The liquid crystal line head has plural elements, which are individually 
driven, arranged on a board. The liquid crystal line head is put between a 
linear light source and a medium so that the light in response to the 
driving signals of the respective elements is exposed on the medium. A 
driving circuit, for instance in the TFT system, has transistors, each 
connecting to the respective element. Accordingly, the delay circuits 
being similar to the embodiment described above may be provided with the 
respective transistors so that the same advantages are achieved. 
Moreover, the similar delay circuits can be applied to a head in which 
plural printing elements are individually driven, such as an EL 
(electro-luminescence) head, a PLZT (lead lanthanum zirconate titanate) 
head, a LD (laser diode) array head, an electro thermo-recording head, and 
an electrostatic printing head. 
According to the present invention, the printing tone can be reliably 
expressed in accordance with an area ratio of dots without an accompanying 
increase in a voltage applied to the printing elements. Further, since the 
peak temperature of a head using the heating elements can be reduced to a 
lower temperature, soil is less apt to stick to the head. 

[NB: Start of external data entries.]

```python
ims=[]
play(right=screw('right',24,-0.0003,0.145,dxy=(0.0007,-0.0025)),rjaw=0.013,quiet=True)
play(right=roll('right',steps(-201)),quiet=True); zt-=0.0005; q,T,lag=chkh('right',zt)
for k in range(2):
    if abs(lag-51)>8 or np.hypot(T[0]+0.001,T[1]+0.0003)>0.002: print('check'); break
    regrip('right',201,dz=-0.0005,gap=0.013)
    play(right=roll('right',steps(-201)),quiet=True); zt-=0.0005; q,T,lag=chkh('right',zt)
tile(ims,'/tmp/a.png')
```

The load exerted on an apparatus (particularly a head) is reduced, and 
hence an apparatus can be expected to have a life longer than that of an 
existing apparatus. Conversely, if the apparatus is required to have only 
substantially the same life as that of the existing apparatus, the cost of 
the apparatus can be reduced. 
Since dots do not become thick in the primary scanning direction (or the 
direction in which elements are placed), the gradient of a 
concentration-to-strobe curve (or .gamma. characteristic) becomes gentle. 
This in turn contributes to easy tone control, and various types of 
inconsistencies stemming from resistance or head temperature are reduced 
in severity and become easy to correct.